April 11, 2020 | Unregistered CommenterDave in Hollywood

I finished the Six Moral Tales last year finally as it is an incredible series as I'm in awe of the works of Eric Rohmer though I think My Night at Maud's is the best of the bunch and my favorite film of his that I've seen so far.

April 11, 2020 | Unregistered Commenterthevoid99

Rohmer is such a brilliant director and his Six Moral Tales are wonderful. He was the master of having a benign surface overturned by minute conversations, gestures and actions. He sees his characters through a microscope and it's thrilling for us, spectators, to watch them unravel their inner turmoil while also trying to keep a calm facade.

April 12, 2020 | Unregistered CommenterDl

What a coincidence. i just watched these last month when my LA vacation was cancelled due to the shelter in place. The 6 had been on my to do list for a while as I have enjoyed a lot of Rohmer in the past (Full Moon in Paris, Pauline at the Beach, Autumn Tale in particular). i enjoyed the 6 .. though maybe found the second one a bit thin and tedious for the reasons outlined in this piece. I enjoyed most Claire's Knee and Love in the Afternoon. My Night at Maud's was fine, but maybe my expectations were too high. The Catholicism and Pascal talk got a bit much after a while. But at least there was a lady pediatrician!! And the ending was very good. In fact, most of these endings were good in this series.. even the tedious Collectioneuse. Regarding Claire's Knee: man, despite the set up, i really wasn't prepared for how intimate (and violating) that simple knee caress would be. Just a fantastic set up and sequence all around. Bravo.

April 12, 2020 | Unregistered CommenterSFOTroy

The young Jean-Louis Trintignant is so gorgeous that it just warms my heart that he is also a fantastic actor.

And it was fun to see his ‘My Night at Maud’s” co-star, Francoise Fabian in the French tv series “Call My Agent” (available on Netflix and perfect for current viewing).

April 13, 2020 | Unregistered Commenteradri

Rohmer is a filmmaker I really love, and I founded a bit odd that there were not a special mention in this site some weeks ago for his 100th anniversary, so many thanks Eric for your text, I really liked it!
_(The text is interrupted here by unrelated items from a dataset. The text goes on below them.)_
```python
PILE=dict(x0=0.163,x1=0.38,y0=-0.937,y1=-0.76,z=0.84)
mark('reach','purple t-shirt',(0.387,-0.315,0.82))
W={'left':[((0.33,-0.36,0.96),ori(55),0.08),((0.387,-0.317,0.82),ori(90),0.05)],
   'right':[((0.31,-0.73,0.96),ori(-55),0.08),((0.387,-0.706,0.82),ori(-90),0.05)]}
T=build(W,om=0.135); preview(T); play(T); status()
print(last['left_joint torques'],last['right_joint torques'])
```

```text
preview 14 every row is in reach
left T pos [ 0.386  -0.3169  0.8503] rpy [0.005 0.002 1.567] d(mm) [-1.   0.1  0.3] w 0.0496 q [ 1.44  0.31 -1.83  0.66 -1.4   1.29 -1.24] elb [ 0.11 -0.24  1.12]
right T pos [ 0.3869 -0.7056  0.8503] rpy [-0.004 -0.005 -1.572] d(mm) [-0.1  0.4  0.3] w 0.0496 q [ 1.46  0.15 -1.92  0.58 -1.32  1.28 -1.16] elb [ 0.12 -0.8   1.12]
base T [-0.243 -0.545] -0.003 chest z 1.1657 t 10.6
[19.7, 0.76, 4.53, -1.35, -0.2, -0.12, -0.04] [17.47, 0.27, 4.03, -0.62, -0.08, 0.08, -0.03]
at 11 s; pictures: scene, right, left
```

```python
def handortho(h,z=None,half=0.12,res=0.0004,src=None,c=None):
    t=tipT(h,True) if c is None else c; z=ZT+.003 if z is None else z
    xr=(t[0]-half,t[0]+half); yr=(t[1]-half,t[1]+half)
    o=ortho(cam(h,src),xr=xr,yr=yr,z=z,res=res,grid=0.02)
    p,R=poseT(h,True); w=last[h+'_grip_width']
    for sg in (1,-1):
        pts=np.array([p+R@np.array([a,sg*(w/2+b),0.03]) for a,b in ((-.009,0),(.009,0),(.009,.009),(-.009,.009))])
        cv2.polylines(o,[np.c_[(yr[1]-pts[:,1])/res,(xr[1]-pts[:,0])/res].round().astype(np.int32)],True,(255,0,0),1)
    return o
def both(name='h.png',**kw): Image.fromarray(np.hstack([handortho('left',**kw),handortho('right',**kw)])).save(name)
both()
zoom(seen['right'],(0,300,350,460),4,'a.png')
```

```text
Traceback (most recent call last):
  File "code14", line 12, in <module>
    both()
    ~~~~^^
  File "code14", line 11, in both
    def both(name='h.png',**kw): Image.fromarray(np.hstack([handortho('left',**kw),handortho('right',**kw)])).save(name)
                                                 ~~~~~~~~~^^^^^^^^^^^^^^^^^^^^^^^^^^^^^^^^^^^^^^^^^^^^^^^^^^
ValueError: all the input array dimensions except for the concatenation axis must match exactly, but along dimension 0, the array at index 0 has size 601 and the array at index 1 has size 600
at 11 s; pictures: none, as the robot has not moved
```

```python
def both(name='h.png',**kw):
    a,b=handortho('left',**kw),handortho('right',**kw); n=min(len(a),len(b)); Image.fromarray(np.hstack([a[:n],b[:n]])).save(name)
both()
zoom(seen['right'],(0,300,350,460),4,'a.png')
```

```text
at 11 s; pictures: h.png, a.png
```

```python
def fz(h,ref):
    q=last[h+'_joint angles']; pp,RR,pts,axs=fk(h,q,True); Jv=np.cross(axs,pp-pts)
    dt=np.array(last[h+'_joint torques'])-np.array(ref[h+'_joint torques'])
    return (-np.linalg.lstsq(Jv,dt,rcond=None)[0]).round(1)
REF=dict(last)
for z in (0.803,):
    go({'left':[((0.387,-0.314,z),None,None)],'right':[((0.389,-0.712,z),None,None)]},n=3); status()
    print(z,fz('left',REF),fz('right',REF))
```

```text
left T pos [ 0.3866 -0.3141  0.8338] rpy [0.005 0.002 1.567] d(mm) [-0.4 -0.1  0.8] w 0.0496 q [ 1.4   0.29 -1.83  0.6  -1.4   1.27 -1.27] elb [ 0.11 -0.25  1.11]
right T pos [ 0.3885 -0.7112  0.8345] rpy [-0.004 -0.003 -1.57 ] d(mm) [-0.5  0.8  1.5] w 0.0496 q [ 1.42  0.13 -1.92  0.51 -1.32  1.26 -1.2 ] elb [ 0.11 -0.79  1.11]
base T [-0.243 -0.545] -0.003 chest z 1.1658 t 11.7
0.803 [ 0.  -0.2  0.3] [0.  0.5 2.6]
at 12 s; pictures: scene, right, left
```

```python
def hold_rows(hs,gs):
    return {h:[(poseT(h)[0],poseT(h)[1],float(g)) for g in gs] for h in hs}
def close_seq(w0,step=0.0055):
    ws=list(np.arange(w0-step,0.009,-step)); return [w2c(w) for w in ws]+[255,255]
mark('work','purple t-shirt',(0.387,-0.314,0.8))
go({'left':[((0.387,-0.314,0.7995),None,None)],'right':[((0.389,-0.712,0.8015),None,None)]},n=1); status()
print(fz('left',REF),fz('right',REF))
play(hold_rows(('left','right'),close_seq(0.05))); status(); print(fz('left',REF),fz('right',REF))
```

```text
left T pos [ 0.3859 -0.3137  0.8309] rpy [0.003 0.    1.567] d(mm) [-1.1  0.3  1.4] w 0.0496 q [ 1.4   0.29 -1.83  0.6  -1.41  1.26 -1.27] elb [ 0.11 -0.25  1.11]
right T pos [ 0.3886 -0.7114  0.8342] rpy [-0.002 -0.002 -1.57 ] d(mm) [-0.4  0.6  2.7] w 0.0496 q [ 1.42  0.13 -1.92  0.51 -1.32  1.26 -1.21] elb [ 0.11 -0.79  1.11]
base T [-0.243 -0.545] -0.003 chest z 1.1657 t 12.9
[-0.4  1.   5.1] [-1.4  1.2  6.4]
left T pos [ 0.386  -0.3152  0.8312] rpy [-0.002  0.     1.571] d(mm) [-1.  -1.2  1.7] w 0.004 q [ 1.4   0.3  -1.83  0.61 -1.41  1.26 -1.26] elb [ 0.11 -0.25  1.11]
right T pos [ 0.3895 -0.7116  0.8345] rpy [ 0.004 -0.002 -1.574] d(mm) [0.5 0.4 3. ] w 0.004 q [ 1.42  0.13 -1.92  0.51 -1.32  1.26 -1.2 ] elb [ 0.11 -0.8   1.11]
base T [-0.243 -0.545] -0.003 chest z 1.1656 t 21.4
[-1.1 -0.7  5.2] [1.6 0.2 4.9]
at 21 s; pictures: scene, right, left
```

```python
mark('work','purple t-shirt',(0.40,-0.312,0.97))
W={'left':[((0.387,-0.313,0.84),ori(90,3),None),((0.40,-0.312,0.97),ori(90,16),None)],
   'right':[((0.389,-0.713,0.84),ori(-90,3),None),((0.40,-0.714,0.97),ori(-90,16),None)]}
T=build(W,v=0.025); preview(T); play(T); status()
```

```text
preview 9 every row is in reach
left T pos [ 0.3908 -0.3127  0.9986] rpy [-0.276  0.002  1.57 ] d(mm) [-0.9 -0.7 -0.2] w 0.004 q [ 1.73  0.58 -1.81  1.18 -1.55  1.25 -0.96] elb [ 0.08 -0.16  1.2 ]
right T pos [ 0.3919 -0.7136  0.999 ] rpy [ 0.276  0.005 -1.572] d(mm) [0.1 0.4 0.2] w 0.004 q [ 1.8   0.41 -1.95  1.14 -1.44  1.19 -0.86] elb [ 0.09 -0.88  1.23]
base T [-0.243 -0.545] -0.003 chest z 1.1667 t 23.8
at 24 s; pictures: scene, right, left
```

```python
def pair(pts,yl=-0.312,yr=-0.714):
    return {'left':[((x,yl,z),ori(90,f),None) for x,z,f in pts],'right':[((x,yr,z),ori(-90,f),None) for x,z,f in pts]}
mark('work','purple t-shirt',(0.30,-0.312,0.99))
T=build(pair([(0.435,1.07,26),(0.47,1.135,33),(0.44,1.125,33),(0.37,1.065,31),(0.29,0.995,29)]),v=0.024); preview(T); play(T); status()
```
I only have seen two of his Six Moral Tales, "My Night at Maud's" and "Claire's Knee", I liked both of them very much, even if I prefer even more some of the other Rohmer later films, like "The Green Ray", "Pauline at the Beach" and specially "A Summer's Tale" and "Autumn Tale". I can understand that his cinema was not everyone's cup of tea, but deffinitely I love his movies, and his influence is very easy to find in directors as Woody Allen, Richard Linklater, Noah Baumbach, Hong Sang-soo or more recently Ira Sachs in "Frankie".